SCOTLAND has its first abattoir dedicated to processing beef cattle for export under the date-based scheme.

Throughput of animals matching the exacting standards began on Monday(27 September) and continued all week at Bryson Meats, Strathaven, part of the Scotbeef company.

“We said it could be done and we have proved it,” said company chairman Ian Galloway.

“The sad thing is that very little of the beef will be exported thanks to the value of sterling and the refusal of the Germans and French to lift the beef ban.”

Mr Galloway will supply prime Scottish beef for a gala dinner in Brussels on 13 October to mark the opening of the Scottish Executives European headquarters.

But he warned that Sterlings strength would work against any real export trade in the short term.

The obdurate French and Germans made it impossible to get supplies by road to Italy where Scotbeef had, before the ban, a major trade in heifer beef, he said.

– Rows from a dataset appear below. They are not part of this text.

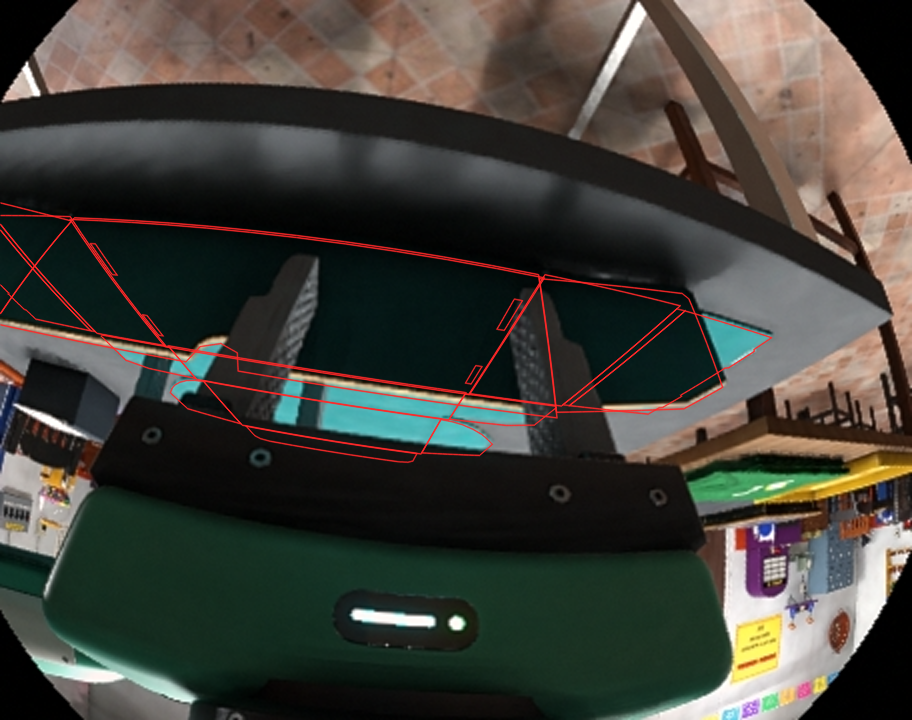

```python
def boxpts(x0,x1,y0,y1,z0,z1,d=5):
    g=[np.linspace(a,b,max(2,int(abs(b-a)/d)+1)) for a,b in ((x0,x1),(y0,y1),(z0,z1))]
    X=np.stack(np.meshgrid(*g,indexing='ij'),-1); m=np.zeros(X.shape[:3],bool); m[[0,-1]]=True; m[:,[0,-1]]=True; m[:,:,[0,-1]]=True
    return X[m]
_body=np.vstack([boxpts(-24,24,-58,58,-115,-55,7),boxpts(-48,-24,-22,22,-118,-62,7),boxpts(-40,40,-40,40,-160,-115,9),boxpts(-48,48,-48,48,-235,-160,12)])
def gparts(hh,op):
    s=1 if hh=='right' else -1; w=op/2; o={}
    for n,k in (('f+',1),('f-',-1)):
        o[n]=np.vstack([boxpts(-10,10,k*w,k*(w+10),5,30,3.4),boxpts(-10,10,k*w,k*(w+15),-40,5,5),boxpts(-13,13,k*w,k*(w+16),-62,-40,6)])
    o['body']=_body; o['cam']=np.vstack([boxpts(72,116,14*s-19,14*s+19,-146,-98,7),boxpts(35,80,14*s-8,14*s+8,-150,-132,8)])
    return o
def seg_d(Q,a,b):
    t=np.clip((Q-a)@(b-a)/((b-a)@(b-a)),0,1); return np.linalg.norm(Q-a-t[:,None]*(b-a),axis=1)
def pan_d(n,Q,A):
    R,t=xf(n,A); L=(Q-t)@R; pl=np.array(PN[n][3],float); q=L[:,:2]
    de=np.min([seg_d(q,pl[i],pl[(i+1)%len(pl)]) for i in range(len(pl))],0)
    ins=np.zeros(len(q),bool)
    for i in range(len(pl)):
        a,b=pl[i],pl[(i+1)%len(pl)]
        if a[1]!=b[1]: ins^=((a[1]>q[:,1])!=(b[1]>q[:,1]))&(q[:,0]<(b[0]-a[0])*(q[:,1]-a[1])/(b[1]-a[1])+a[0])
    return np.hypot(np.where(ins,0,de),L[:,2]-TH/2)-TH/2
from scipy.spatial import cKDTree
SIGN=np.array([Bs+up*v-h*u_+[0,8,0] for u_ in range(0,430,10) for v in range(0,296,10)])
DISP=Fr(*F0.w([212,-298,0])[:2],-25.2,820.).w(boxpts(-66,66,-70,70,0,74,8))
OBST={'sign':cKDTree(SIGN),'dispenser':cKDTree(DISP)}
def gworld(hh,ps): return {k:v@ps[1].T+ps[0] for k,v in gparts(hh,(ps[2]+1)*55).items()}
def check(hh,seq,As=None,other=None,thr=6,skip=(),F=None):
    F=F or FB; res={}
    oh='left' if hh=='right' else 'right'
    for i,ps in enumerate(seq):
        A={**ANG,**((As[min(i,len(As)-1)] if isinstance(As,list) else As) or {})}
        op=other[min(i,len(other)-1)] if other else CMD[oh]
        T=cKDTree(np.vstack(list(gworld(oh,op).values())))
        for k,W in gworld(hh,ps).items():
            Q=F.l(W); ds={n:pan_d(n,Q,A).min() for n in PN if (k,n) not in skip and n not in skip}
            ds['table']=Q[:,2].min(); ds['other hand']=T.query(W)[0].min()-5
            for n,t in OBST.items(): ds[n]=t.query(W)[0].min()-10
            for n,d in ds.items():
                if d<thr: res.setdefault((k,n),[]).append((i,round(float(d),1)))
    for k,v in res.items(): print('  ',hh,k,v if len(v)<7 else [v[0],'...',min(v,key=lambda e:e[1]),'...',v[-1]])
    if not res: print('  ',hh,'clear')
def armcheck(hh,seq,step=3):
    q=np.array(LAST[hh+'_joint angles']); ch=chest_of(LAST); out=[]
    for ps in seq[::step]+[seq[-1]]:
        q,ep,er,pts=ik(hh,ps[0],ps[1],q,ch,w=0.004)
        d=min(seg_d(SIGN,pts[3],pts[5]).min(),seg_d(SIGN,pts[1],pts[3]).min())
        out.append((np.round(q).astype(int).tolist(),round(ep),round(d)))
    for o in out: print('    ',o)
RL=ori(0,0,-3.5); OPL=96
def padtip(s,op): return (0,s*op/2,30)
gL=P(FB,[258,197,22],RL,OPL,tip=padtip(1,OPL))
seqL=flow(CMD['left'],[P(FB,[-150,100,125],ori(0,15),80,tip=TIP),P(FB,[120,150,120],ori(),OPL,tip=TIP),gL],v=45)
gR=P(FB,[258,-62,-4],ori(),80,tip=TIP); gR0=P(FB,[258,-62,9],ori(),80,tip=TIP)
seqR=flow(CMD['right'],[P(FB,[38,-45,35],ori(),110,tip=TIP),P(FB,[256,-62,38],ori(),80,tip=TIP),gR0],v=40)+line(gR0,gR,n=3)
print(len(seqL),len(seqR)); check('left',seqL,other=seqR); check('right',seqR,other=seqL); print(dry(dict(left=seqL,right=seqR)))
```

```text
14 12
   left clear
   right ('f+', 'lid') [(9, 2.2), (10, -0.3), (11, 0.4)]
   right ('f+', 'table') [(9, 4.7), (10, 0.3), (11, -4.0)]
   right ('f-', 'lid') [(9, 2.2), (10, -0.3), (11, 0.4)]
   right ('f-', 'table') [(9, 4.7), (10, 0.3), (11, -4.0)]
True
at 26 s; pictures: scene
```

“What we are doing is showing that we can operate the date-based export scheme and we can find cattle which qualify.

But we will also be demonstrating to government that some of the conditions are unnecessary and impractical.”

Scottish farm minister Ross Finnie said the approval of the abattoir for the date-based scheme was important for the whole Scottish meat industry.

“I will do my utmost to ensure that any unnecessary barriers preventing access to our traditional markets in mainland Europe and beyond are dismantled,” he said.

Until now, only St Merryn Meats in Cornwall has operated the date-based export scheme until now. But it has yet to start exporting beef commercially.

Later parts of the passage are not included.